Lieutenant Scheisskopf had the facts at his fingertips. "It's Yossarian's name, sir," he explained.
"Yes I suppose it is. Didn't you whisper to Yossarian that we couldn't punish you?"
"Oh, no, sir. I whispered to him that you couldn't find me guilty-"
"I may be stupid," interrupted the colonel, "but the distinction escapes me. I guess I'm pretty stupid, because the distinction escapes me."
"W-"
"You're a windy son of bitch, aren't you? Nobody asked you for clarification and you're giving me clarification. I was making a statement, not asking for clarification. You're a windy son of a bitch, aren't you?"
"No, sir."
"No, sir? Are you calling me a goddam liar?"
"Oh, no, sir."
"Then you're a windy son of a bitch aren't you?"
"No, sir."
"Are you trying to pick a fight with me?"
"No, sir."
"Are you a windy son of a bitch?"
"No, sir."
"Goddamit, you are trying to pick a fight with me. For two stinking cents I'd jump over this big fat table and rip your stinking, cowardly body apart limb from limb."
"Do it! Do it!" cried Major Metcalf.
"Metcalf, you stinking son of a bitch. Didn't I tell you to keep you stinking, cowardly, stupid mouth shut?"

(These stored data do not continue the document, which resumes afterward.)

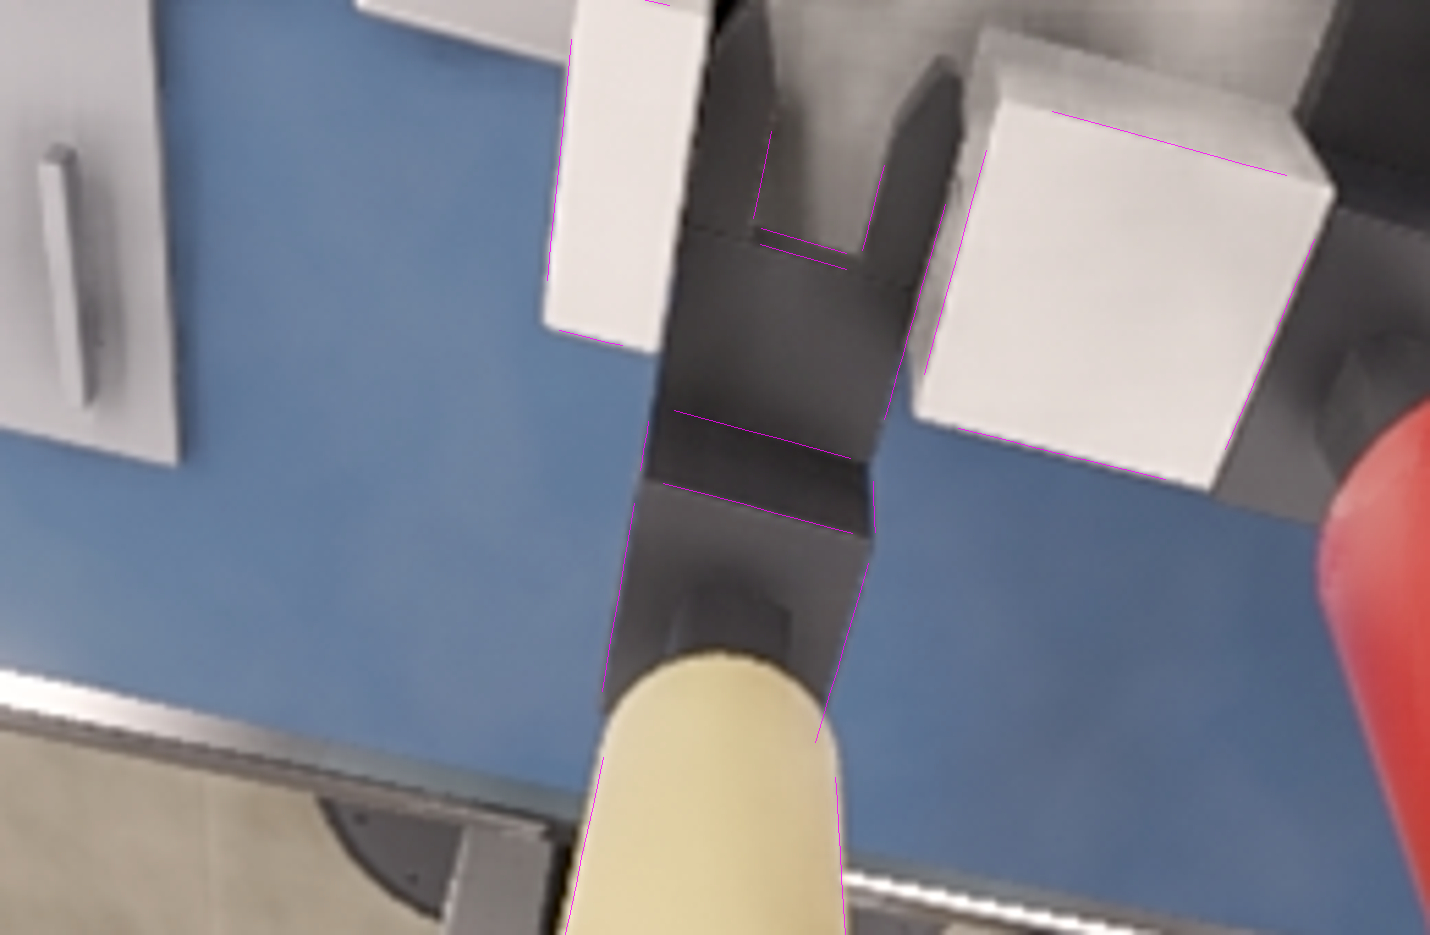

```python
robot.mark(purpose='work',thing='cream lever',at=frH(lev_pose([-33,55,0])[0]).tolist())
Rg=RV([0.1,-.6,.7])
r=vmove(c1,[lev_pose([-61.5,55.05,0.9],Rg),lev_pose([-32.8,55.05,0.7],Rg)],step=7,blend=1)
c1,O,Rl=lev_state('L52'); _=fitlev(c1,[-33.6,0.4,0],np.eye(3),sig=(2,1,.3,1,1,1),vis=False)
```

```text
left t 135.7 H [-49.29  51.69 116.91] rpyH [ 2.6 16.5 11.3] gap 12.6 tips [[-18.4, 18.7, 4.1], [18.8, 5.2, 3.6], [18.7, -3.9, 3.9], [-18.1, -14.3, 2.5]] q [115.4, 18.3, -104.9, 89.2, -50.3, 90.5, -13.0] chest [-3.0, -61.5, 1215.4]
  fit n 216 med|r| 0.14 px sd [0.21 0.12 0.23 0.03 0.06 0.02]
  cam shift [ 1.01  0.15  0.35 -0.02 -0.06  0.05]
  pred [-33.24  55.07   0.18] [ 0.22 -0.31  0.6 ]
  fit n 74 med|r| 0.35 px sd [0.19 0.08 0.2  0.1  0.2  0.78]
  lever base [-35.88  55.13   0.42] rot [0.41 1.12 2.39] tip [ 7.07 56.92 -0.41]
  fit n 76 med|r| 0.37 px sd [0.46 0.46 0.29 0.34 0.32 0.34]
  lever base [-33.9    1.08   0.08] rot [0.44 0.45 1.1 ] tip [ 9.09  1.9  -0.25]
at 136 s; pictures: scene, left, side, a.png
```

"Yes, sir. I'm sorry sir."
"Then suppose you do it."
"I was only trying to learn, sir. The only way a person can learn is by trying."
"Who says so?"
"Everybody says so, sir. Even Lieutenant Scheisskopf says so."
"Do you say so?"
"Yes, sir," said Lieutenant Scheisskopf. "But everybody says so."
"Well, Metcalf, suppose you try keeping that stupid mouth of yours shut,and maybe that's the way you learn how. Now where were we? Read me back the last line."
"'Read me back the last line,'" read back the corporal who could take shorthand.
"Not my last line, stupid!" the colonel shouted. "Somebody else's."
"'Read me back the last line,'" read back the corporal.
"That's my last line again!" shrieked the colonel, turning purple with anger.
"Oh, no, sir," corrected the corporal. "That's my last line. I read it to you just a moment ago. Don't you remember, sir? It was only a moment ago."
"Oh, my God! Read me back his last line, stupid. Say, what the hell's your name, anyway?"
"Popinjay, sir."
"Well, you're next, Popinjay. As soon as this trial ends, your trial begins. Get it?"
"Yes, sir. What will he be charged with?"
"What the hell difference does that make? Did you hear what he asked me? You're going to learn, Popinjay - the minute we finish with Clevinger you're going to learn. Cadet Clevinger, what did - You are Cadet Clevinger, aren't you, and not Popinjay?"
"Yes, sir."
"Good. What did-"
"I'm Popinjay, sir."
"Popinjay. Is your father a millionaire, or a member of the Senate?"
"No, sir."
"Then you're up shit creek, Popinjay, without a paddle.He's not a general or a high-ranking member of the Administration, is he?"
"No, sir."
"That's good. What does your father do?"
"He's dead, sir."
"That's very good. You really are up the creek, Popinjay. Is Popinjay really your name? Just what the hell kind of name is Popinjay, anyway? I don't like it."
"It's Popinjay''s name, sir," Lieutenant Scheisskopf explained.